Samira, Leila, Amel, Azzedine, et les autres : un sociologue à la rencontre de la France des Belhoumi

Sociologue

C’est l’histoire ordinaire d’une famille algérienne ordinaire, avec ses parcours singuliers qui déjouent les discours préconçus sur la délinquance ou la radicalisation. Histoire d’une famille d’immigrés, mais aussi d’enfants de la classe ouvrière, dans laquelle se détachent deux figures de femmes puissantes. Et, à travers elle, l’histoire d’une enquête, et une belle leçon du métier de sociologue que livre là Stéphane Beaud.

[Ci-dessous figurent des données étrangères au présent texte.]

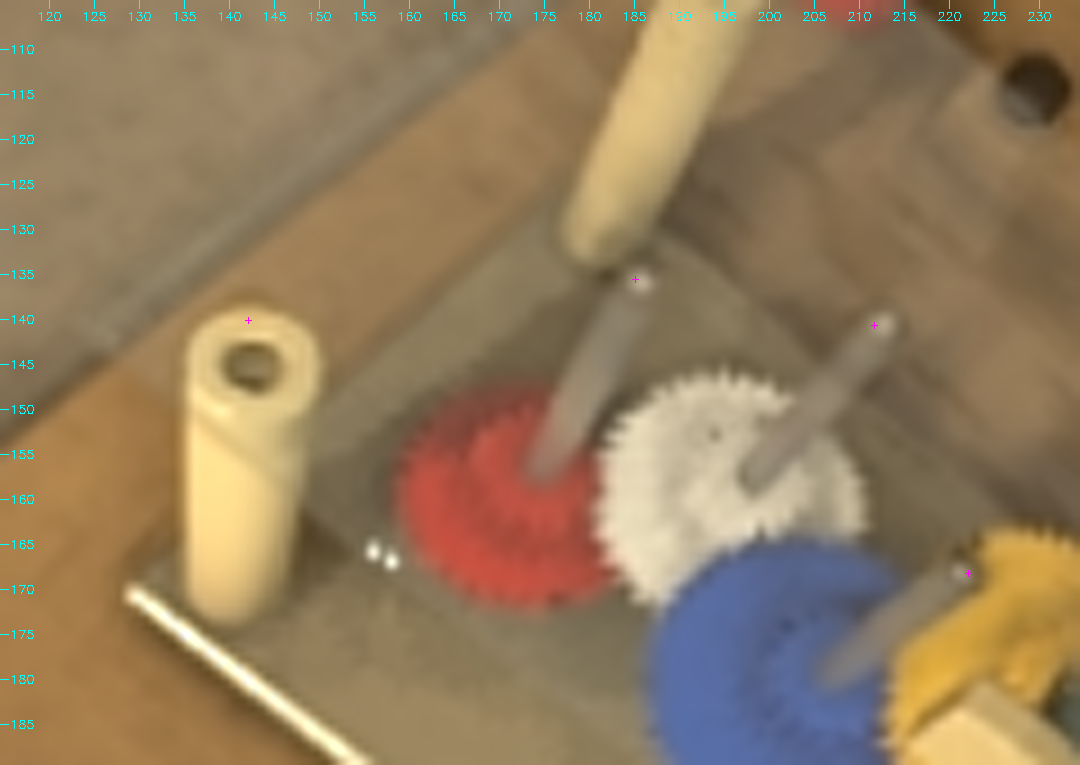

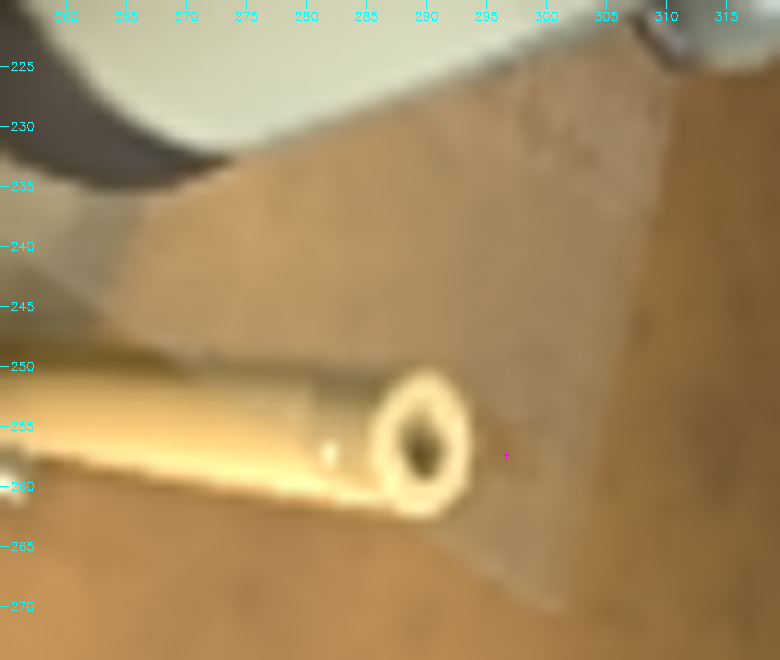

« Raconter l’histoire ordinaire d’une famille algérienne ordinaire en France », tel est le projet initial de l’enquête menée par Stéphane Beaud. C’est à l’issue d’une conférence que le sociologue rencontre Samira et Leila, les deux filles aînées de la famille Belhoumi. De leur discussion s’ensuit l’idée de l’enquête : raconter, dans un projet au long cours, les parcours de cette famille algérienne – les parents et leurs huit enfants – installée en France depuis 1977, dans un quartier HLM d’une petite ville de province, M. Belhoumi ayant immigré en France comme manœuvre en 1971, avant d’être rejoint par sa femme et leurs trois enfants et de s’installer à Sardan où naîtront cinq autres enfants.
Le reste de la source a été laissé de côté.